Federal judges in other states - including appointees of both Democratic and Republican administrations - have also ruled against Trump.

In California, a George H.W. Bush appointee struck down the administration's attempt to repeal a rule meant to ensure companies pay fair value for oil, coal and other natural resources from public lands. In Colorado, a Ronald Reagan appointee sided with conservation groups and said the administration's review of 171 proposed natural gas wells didn't look closely enough at the cumulative effect of drilling on climate change and the area's mule deer and elk populations. In Idaho, a magistrate judge canceled more than $125 million in oil and gas leases on public lands that are home to sage grouse, after determining the Trump administration illegally curtailed public comment.

But the picture isn't all rosy.

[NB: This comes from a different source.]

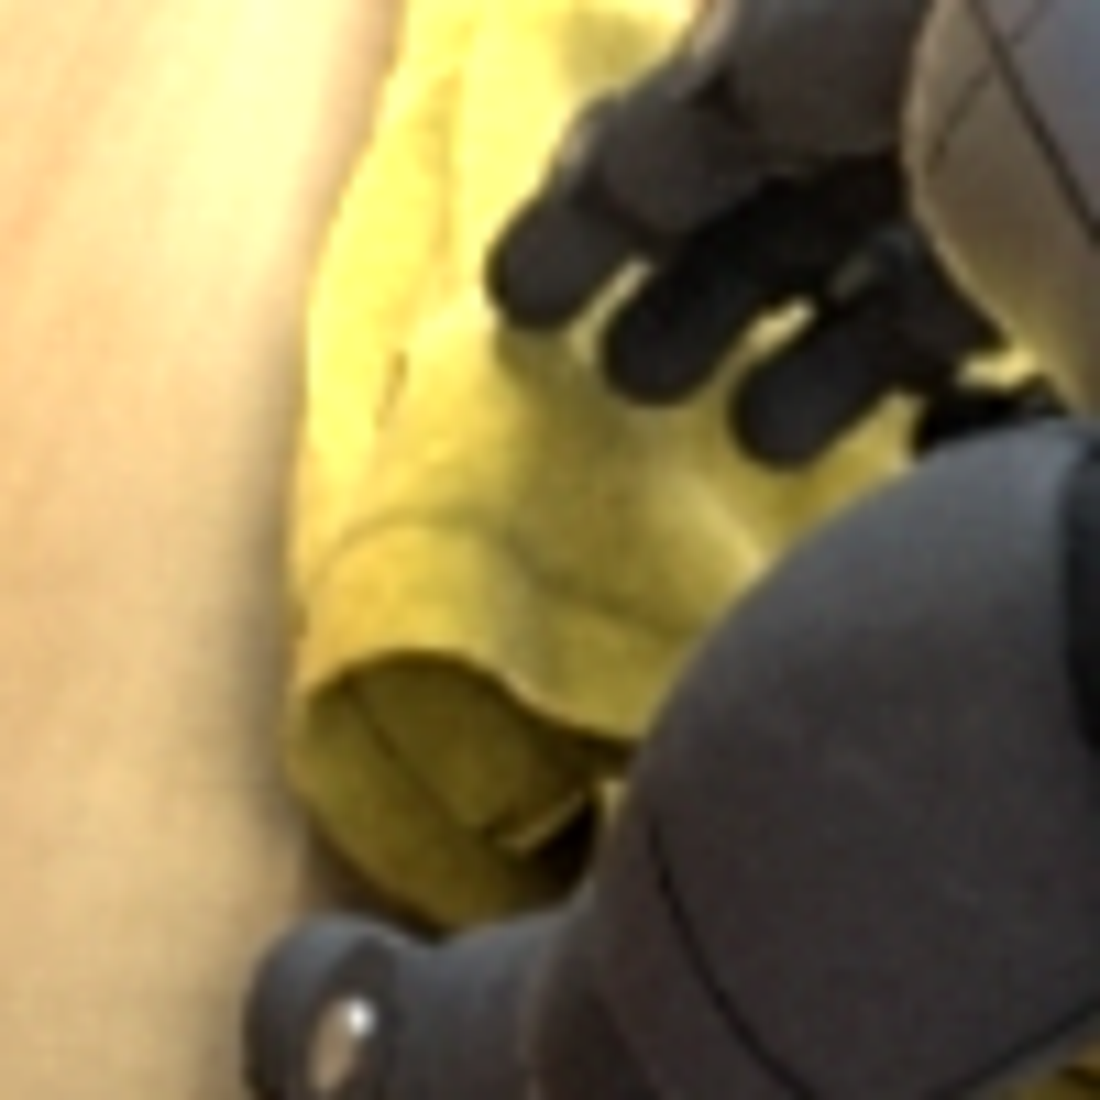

In March, a different Obama-appointed judge in California upheld the Trump administration's repeal of a 2015 rule regulating hydraulic fracturing, or "fracking," for oil and gas.

Still, more environmental wins than losses is a hopeful sign.

Speaking of fracking ...

A new study has shown that fracking is linked to a rare birth defect in horses, and the implications for human health are "worrisome," according to researchers.

The study, published in May in the journal Science of the Total Environment, got its start when veterinarians at Cornell University Hospital for Animals in Ithaca, New York, in 2014 realized they'd diagnosed five out of 10 foals born on one farm in Pennsylvania with the same rare birth defect, dysphagia. The defect causes abnormalities in the throat that make swallowing difficult. The nursing foals were inhaling milk, instead of just swallowing it, resulting in pneumonia.

Environmental Health News, which reported on the study last week, noted that the owner of the Pennsylvania farm also owned a horse farm in New York. Both farms used the same commercial horse feed and sourced hay from the same place - but none of the horses born on the New York farm ever had dysphagia.

Additionally, several mares that lived on the Pennsylvania farm for the first half of their gestation had healthy foals after being moved to the New York farm mid-pregnancy, while several mares who started out in New York and were moved to Pennsylvania mid-pregnancy had dysphagic foals.

The only difference the farmer identified was that in Pennsylvania, there were 28 fracking wells within seven miles of the farm - two of which were within 1,500 feet of the property's two water wells. There were no fracking wells near the New York farm. The state banned fracking in 2015.

Kathleen Mullen, a veterinarian and the study's lead author, told EHN over the next two years, she and colleagues analyzed samples of feed, soil, air and water, as well as blood and tissue samples from mares and foals at both farms. During that time, 65 foals were born, 17 of which were dyshagic. All of the ones with the birth defect came from the Pennsylvania farm.

In all the sampling, the only significant difference at the two farms was in the water. The Pennsylvania farm water contained chemicals commonly used in fracking. After the discovery, the farmer installed a water filtration system and saw a marked decrease in birth of dysphagic foals.

Mullen told EHN that the study adds to the growing body of literature linking fracking to problems with human fetal development.

"Horses are often sentinels of health risks to humans," she said. "The implications are certainly worrisome."